Election Results


The Republican presidential and vice-presidential candidates, McKinley and Hobart, won a sweeping victory in the electoral college, with 271 electoral votes to Bryan's 176. The popular vote was much closer: 7,102,246 to 6,492,559. Most of the votes cast for Bryan were Silver Democratic, and endorsed Sewall rather than Watson.

The Gold Democratic and Prohibition tickets did not win any electoral votes.

National maps of the support for McKinley and Bryan, and a state-by-state breakdown of votes are below.

Historians have seen 1896 as a "realigning election," though it confirmed results that had already been apparent in the 1894 congressional races: by 1897, Republicans had won sweeping control of the White House and both houses of Congress. The 1896 election showed a sharp differentiation between voters in the economic "metropole"--the Northeast and industrial areas--and those in the "periphery"--the South and West. Most historians believe this disagreement stemmed from different reactions to the massive depression, though voters' loyalties reflected a mix of racial attitudes, memories of the Civil War, and other motivations. It is possible to show how men (and a few women) voted, but impossible to prove with certainty why each individual voted as he did.
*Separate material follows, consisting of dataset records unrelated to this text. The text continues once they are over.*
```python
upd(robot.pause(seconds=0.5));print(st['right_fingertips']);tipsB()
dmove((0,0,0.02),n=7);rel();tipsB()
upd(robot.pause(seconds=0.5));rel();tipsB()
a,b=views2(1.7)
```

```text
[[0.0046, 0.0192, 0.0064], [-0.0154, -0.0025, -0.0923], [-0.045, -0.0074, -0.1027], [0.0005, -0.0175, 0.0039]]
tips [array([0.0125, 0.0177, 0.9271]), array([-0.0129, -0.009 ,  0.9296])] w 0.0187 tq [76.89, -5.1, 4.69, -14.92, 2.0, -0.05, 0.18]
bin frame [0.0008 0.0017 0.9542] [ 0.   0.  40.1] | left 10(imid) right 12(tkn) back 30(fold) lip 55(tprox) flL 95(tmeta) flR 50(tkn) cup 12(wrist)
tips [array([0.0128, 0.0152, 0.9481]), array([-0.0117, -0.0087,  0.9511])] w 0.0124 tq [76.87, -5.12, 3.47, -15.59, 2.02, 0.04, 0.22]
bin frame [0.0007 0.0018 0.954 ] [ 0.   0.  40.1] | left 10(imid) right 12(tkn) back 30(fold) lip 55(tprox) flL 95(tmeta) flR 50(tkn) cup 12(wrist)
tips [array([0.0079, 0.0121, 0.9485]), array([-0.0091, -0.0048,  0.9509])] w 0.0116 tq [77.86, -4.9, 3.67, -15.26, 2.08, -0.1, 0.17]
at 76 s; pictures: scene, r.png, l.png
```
William McKinley was inaugurated on March 4, 1897, as the 25th president of the United States. His inaugural address promised solutions to the nation's economic woes--and he was lucky enough to preside over an economic recovery during the years of his first term. Thus, it was even more difficult by 1900 for Democrats and a few Populists to claim that Republican policies spelled the nation's economic doom.




McKinley and Hobart.

A LAND-SLIDE FOR REPUBLICAN PRINCIPLES.


The Republicans of this county were well organized and repaired to the polls early Tuesday morning.... There were many pleasing incidents around the polls. Besides the quietness of the large crowd and the good nature prevailed, the unusual thing of many Democrats voting the straight Republican ticket was seen, all of which go to show that the white citizens are ridding themselves of their prejudice and are allowing common sense and good judgment to rule their actions.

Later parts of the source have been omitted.